Fast, it all goes fast, I just want to press the pause button at the end of the working day and have time to organize my thoughts and my mind for the next days' lessons. Very good to be at the high school but 7 classes, it's a lot, although I do approximately the same things for the same level, still there are few differences and I haven''t grasped them yet so that I can feel completely ready and confident not to confuse with which class I've done what and where we've stopped, what we haven't done yet.
Yet, the students are very interested and well behaved, they are not rude either which is a real treat. I guess they know they have to look after themselves and their studies for the A-Level is at the end of high school and determines their future. Not all of it of course but the aim is to get it and all that they do before plays an essential part in their success. Three years don't look like a whole life to them anymore like it could to a secondary school kid, who just doesn't grasp the time in the same way.
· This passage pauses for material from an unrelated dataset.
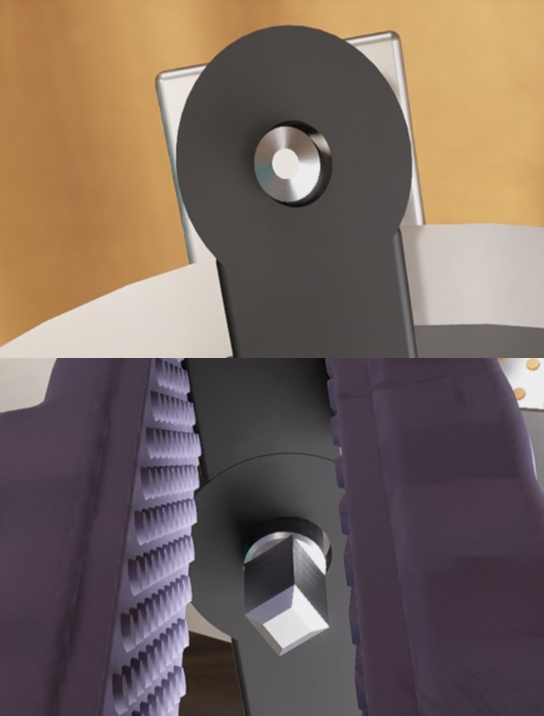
It feels good to have these students who look much more responsible and know what the issues of their investment are. They understand how important their involvement in their school studies is, how much it matters for them. That feels good and very motivating for a teacher, I feel like investing myself even more to help them or at least to give them tools or contribute to their progress. I stay humble though for some of them already possess all the tools or have them in their family surroundings to succeed but still a teacher and I add up to what they already have. As the saying goes two heads are better than one.
I feel like I want to look after myself more and take care of my health and well-being much more to be healthier, more open and concentrated, more mindful. Carpe diem!
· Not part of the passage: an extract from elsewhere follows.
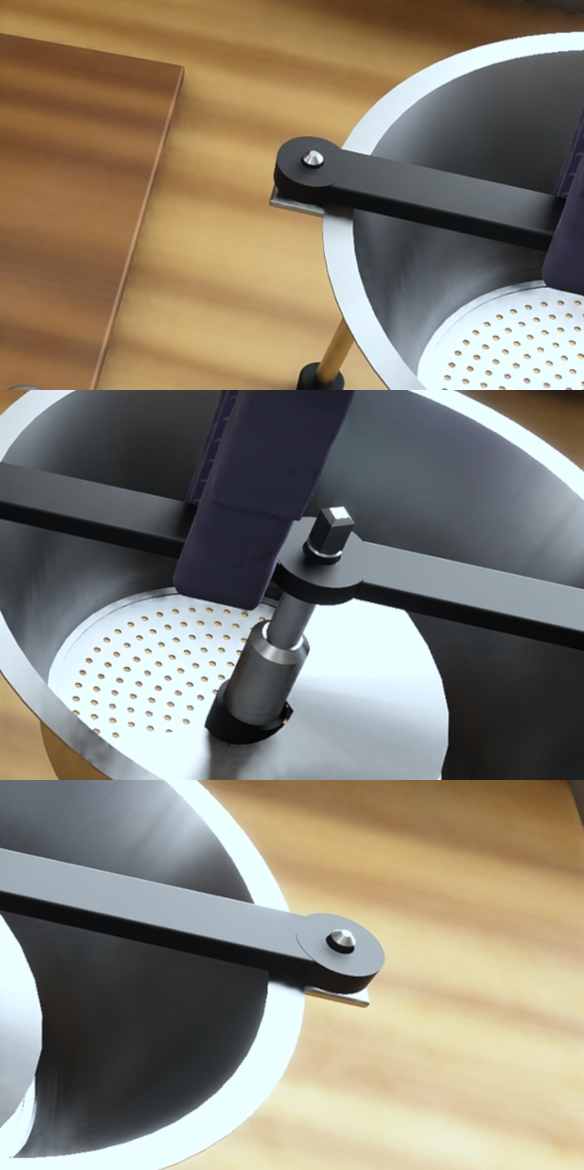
i'm very proud of myself, I am happy, it's been difficult those past 2 weeks, starting in Charlemagne, new colleagues, I change class almost every 2 hours so that I walk through the corridor, get lost, meet students, it's huge, busy, it feels strange after collège Guy Flavien, which looks like a little place next to the high school. Also the teachers' room is so tiny that people just come to have a coffee and hurry back to their class, for the break just lasts for 15 mn. A brand new liffe in high school, also the students, older and focused on the A-Level or having other experiences and already interested in the outside world, participating in many activities outside school, from theatre, sport to volunteering and other actions.
I feel kind of lost, I saw more than 160 students iin a week, I felt completely out of service, so many faces, so many names in such a little time, and also the people from the administration offices and the canteen staff, the supervisors and so on. It's like a small village in a few days. I had never seen so many faces and had to communicate with them in such a little time. But i'm proud of myself, and the work is huge, I have to learn new topics, to teach them, exciting and also new, I'm like swimming right now, my head is out of the water but it's hard and I haven't got a single minute to myself. Time goes by so quickly, it's unbelievable.
I'm lucky cos' my colleagues are really helpful and present, especially F who gives me advice and listens to my doubts and my experiences. My friends have also been present as has mum. They encourage me, they listen to me and above all, I realise that the fears and the doubts and all that triggered by the new job, new things to learn is completely normal and human as Fl told me for instance. She experiences the same things as do many colleagues when they arrive in a new place.
I'm doing my best and I'm doing well, I think considering all the fears I have. i'm no exception, just I have to do with who I am and I can trust myself cos' I'm doing my best and that is very well, I ask for advice, I trust people and I'm doing my best, trust myself cos' I'm doing very well.